Foundation

I’m one of the few people who don’t think the previous version of Dune was awful. It wasn’t great but it did okay with the technology of the time and a massive story to condense. The new version, which is only half (I wouldn’t be surprised to suddenly find it becomes a trilogy; remember how that guy Tolkien took a trilogy of films and managed to write one book, The Hobbit out of it? Sort of the opposite.)

Dune is brilliantly filmed. The film has moved pieces and parts from the book around as needed for understanding. My wife, who had never read the book, understood the story and thought it was great so the film hit that key checkmark.

When I teach creative writing, I tell people to read Dune to learn how to world build. More than world build; universe build. There’s a lot going on there. The film, so far, manages to encapsulate this new universe without overly info dumping. What’s really hard is the infodump. Although never recommended, is where the novel writer has an advantage over the screenwriter; we call it narrative. There are right and wrong ways to weave it into story. One key rule: don’t tell the reader anything they need to know until the moment they absolutely need to know it.

However, the problem for those of us who’ve read the book is that it almost does the story too much justice. Nothing about the film really sticks with me because my imagination filled that void years ago when I read it. I saw a tweet today about it that resonated “I saw Dune a week ago and loved it, but haven’t thought about it since.” And that’s true.

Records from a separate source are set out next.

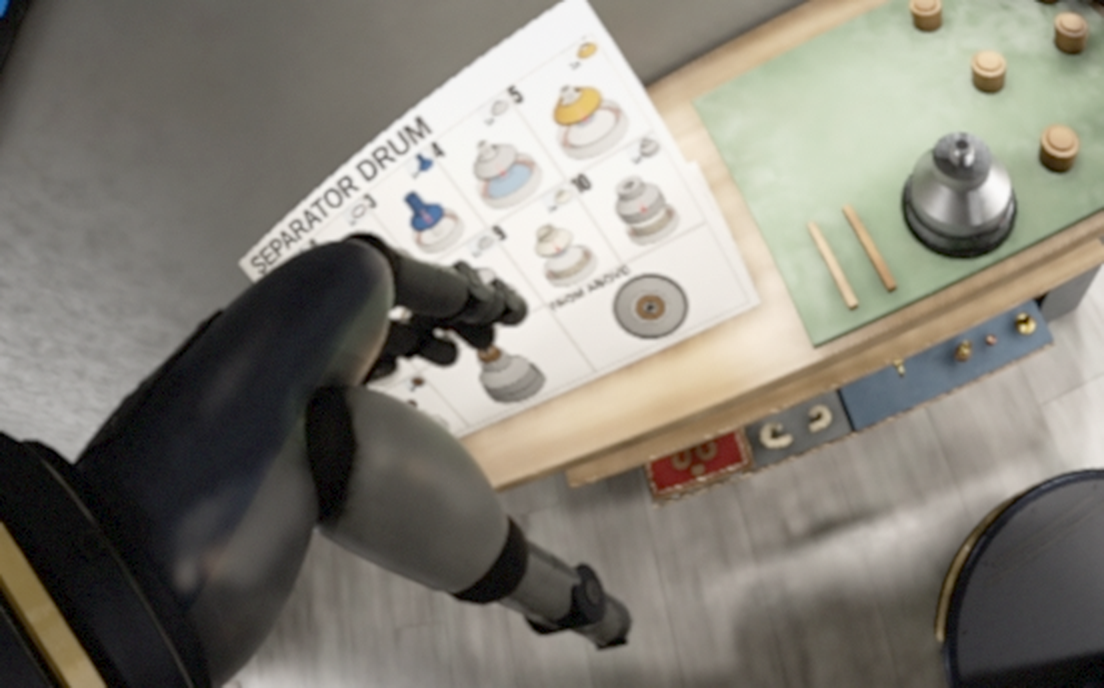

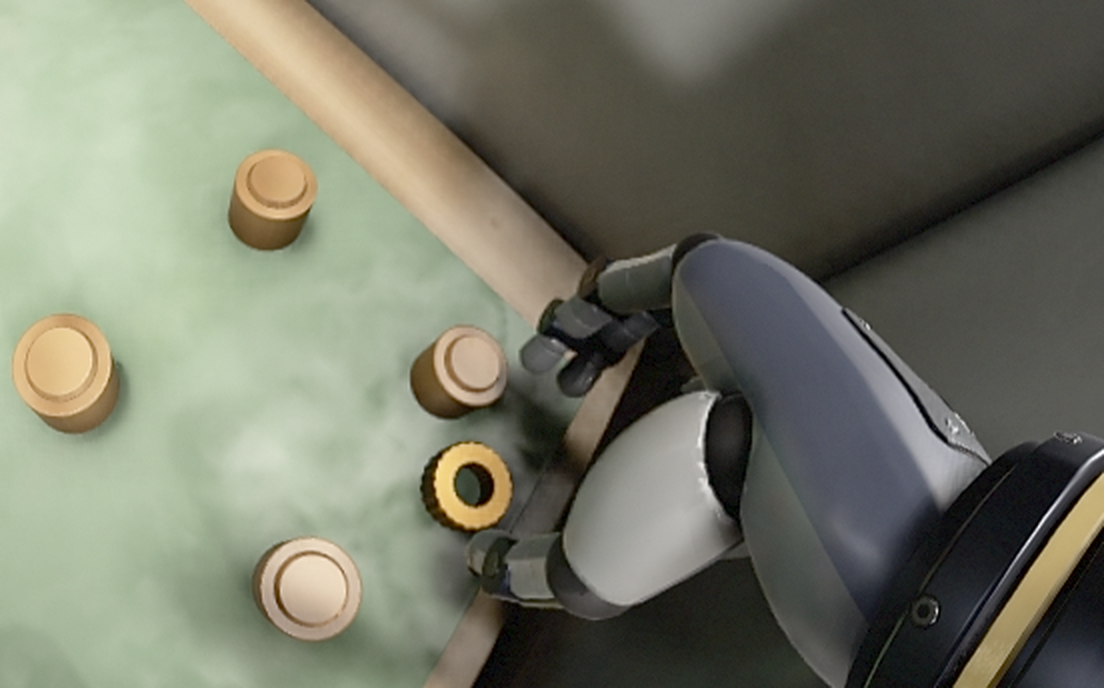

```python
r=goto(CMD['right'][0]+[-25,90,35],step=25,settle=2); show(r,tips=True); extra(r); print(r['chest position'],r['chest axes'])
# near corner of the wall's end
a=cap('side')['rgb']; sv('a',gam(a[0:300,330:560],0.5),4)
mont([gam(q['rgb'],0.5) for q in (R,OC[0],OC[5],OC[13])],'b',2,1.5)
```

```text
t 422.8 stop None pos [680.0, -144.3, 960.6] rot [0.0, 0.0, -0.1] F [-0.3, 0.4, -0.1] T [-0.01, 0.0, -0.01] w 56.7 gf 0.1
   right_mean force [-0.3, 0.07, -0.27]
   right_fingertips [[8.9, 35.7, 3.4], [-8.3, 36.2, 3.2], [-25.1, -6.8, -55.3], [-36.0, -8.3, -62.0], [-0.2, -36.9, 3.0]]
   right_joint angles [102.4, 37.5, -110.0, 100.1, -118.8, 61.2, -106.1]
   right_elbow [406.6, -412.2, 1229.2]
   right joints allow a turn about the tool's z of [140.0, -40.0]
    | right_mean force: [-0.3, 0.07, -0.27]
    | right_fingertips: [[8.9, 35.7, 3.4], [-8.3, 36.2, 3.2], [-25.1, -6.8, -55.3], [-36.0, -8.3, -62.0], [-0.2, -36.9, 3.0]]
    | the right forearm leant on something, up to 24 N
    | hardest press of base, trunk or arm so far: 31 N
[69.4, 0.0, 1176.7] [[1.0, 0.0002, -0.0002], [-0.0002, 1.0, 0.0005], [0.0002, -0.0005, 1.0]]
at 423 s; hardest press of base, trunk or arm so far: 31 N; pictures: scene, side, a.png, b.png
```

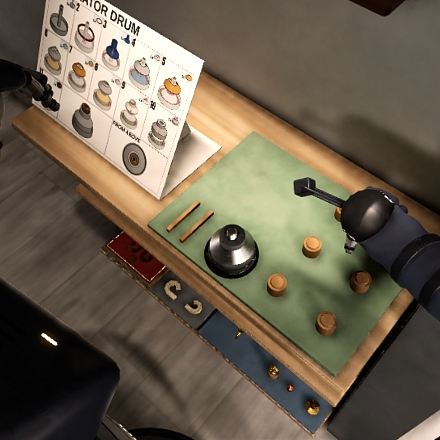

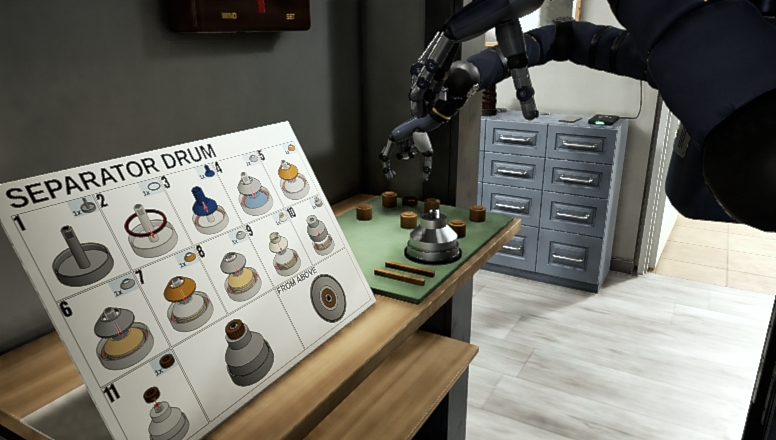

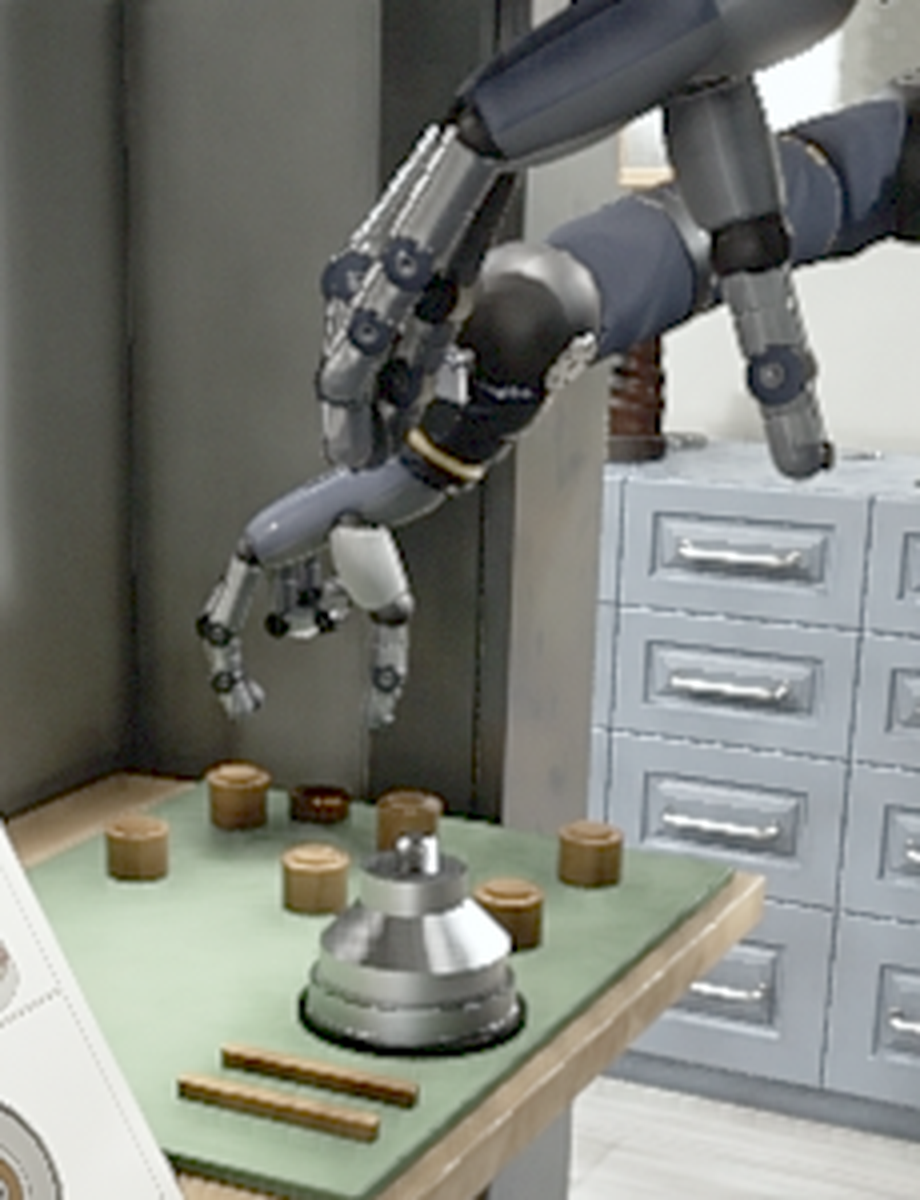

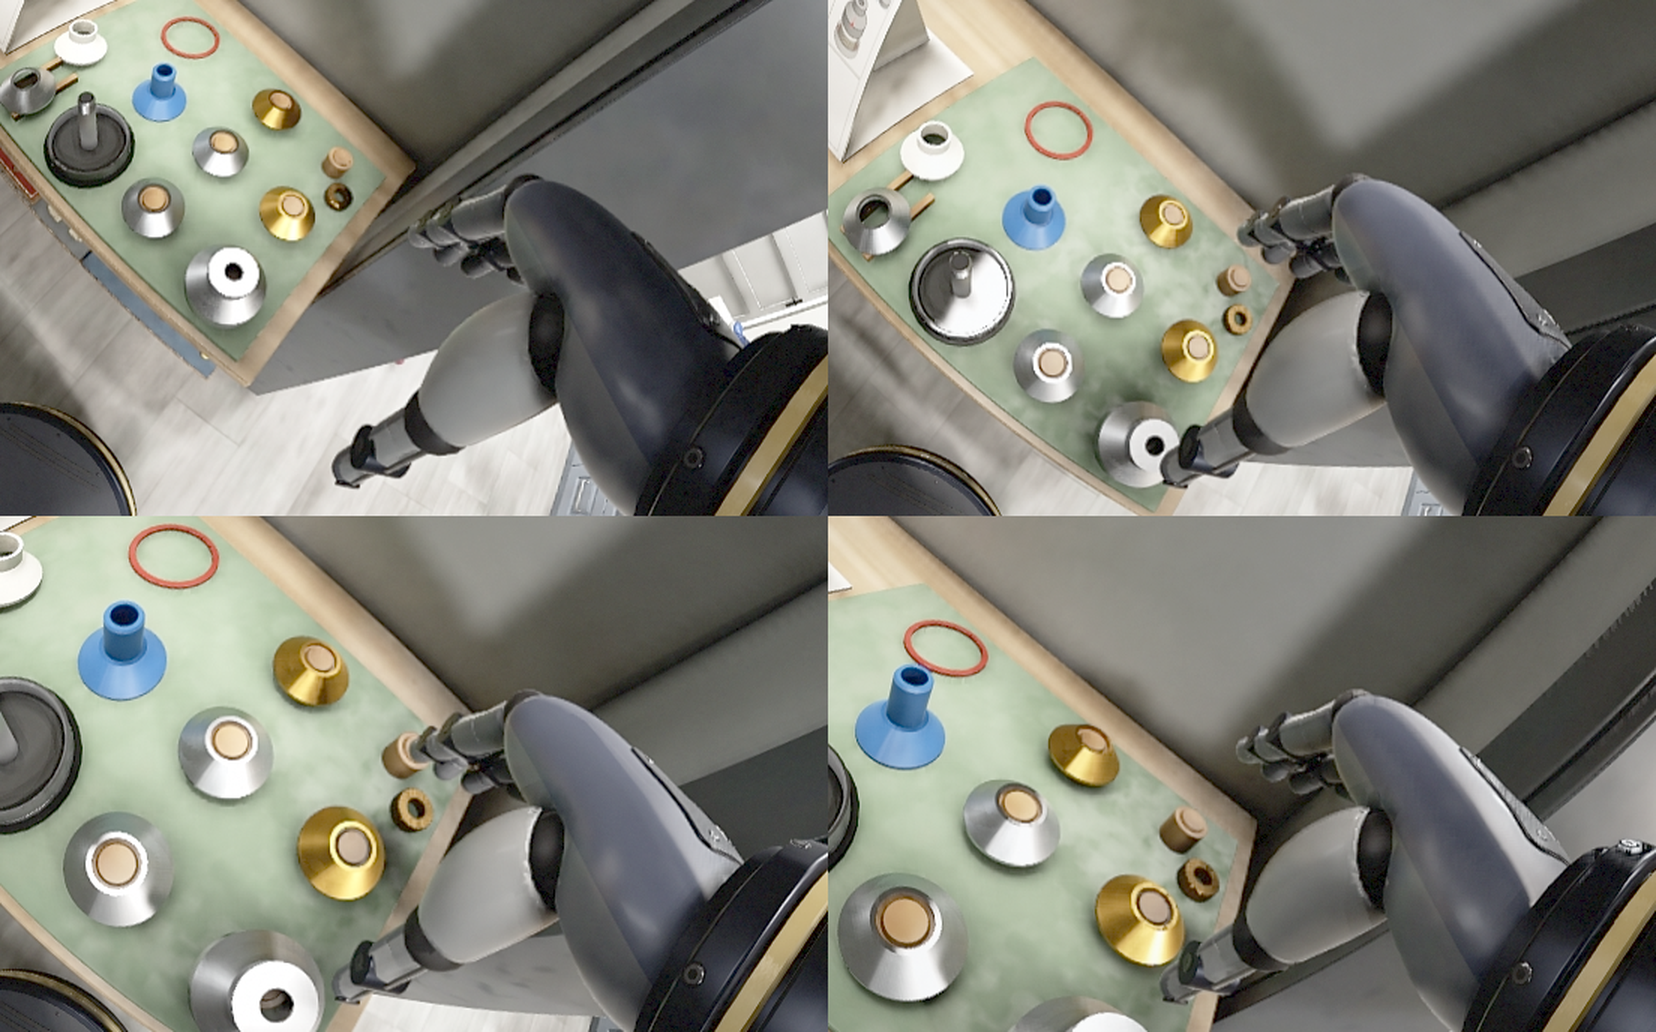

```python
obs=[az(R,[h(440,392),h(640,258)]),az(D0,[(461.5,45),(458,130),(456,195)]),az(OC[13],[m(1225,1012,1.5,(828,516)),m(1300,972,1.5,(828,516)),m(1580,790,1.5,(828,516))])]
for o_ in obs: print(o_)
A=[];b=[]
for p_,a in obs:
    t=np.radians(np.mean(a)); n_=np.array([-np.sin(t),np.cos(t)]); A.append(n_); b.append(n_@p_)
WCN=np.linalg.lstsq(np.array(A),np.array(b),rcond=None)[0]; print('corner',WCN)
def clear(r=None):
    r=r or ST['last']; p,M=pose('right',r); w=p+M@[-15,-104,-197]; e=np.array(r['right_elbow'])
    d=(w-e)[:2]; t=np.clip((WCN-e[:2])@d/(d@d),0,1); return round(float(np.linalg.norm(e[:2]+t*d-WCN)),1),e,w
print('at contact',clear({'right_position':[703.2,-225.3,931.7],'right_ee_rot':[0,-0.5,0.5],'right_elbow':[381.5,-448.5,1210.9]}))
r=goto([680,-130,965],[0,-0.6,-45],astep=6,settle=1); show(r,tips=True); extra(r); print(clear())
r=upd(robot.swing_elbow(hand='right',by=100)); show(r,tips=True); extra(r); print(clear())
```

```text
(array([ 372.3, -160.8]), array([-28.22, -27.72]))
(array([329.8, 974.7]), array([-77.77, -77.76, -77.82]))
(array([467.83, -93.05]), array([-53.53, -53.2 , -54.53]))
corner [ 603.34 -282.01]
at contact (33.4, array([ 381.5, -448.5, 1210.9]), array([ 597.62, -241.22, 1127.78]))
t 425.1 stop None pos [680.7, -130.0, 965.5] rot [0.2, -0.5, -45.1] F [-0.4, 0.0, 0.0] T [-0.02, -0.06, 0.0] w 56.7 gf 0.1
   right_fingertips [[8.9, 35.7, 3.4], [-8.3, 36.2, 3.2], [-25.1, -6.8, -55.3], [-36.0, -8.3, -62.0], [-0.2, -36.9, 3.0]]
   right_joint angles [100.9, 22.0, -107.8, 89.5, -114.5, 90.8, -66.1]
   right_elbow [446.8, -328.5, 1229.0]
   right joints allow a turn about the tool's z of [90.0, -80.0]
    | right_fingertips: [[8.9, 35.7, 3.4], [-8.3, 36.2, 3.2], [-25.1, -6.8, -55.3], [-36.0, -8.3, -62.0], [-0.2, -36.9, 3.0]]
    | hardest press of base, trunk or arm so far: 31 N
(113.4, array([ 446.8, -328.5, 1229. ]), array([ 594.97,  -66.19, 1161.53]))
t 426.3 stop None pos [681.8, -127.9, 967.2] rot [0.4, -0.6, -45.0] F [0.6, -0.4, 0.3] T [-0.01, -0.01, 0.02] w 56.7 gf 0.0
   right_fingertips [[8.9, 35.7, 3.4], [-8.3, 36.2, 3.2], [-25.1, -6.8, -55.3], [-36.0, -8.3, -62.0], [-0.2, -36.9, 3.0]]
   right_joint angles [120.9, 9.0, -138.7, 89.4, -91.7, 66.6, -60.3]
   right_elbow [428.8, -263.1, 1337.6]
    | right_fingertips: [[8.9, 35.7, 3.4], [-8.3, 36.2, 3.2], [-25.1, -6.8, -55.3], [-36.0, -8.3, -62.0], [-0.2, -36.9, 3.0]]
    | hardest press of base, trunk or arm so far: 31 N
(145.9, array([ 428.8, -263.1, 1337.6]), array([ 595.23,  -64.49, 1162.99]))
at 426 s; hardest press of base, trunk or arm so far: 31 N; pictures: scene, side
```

What Dune did very well, tell a big story, is exactly what Foundation has gotten wrong. I loved the Isaac Asimov books. It’s a huge story, telling the future of mankind across the cosmos and the man who predicts the future. It covers many years and generations. A tough thing to encompass in film, but Foundation is a series with more time than Dune. Yet, the story that is being told is so small you rarely get a sense of history and importance. The focus is on characters and while that’s great, it’s lost the possibilities that as so much larger. When character development interrupts the flow of the story it’s a negative. When a character is hurrying with her father to destroy some spaceships of the invaders and they pause to have an endearing father-daughter chat (there is, like a time urgency here) it really makes you go “Huh?”

I get what the writers are trying to do: an almost impossible task of combining all the elements of future history in small stories. I’m not sure there is a better way to do it and I’m following but not engaging.

I’d held off watching the latest season of The Expanse for some reason. Perhaps four seasons wore me out. It started small in Season One with a murder investigation and now it’s huge, encompassing the Ring Gates and many worlds. Essentially though, it’s a political struggle in the Solar System. I’m now halfway through Season Five and enjoying it once more. Great world-building. It also looks real. Gear is used, people look grungy and dirty. I don’t like these scifi worlds where everything gleams. More Lion In Winter where the king has to break ice to throw water on his face.

Dune and The Expanse are highly recommended.

Foundation. Eh. I’m watching because of sunk cost, which means it’s a mistake.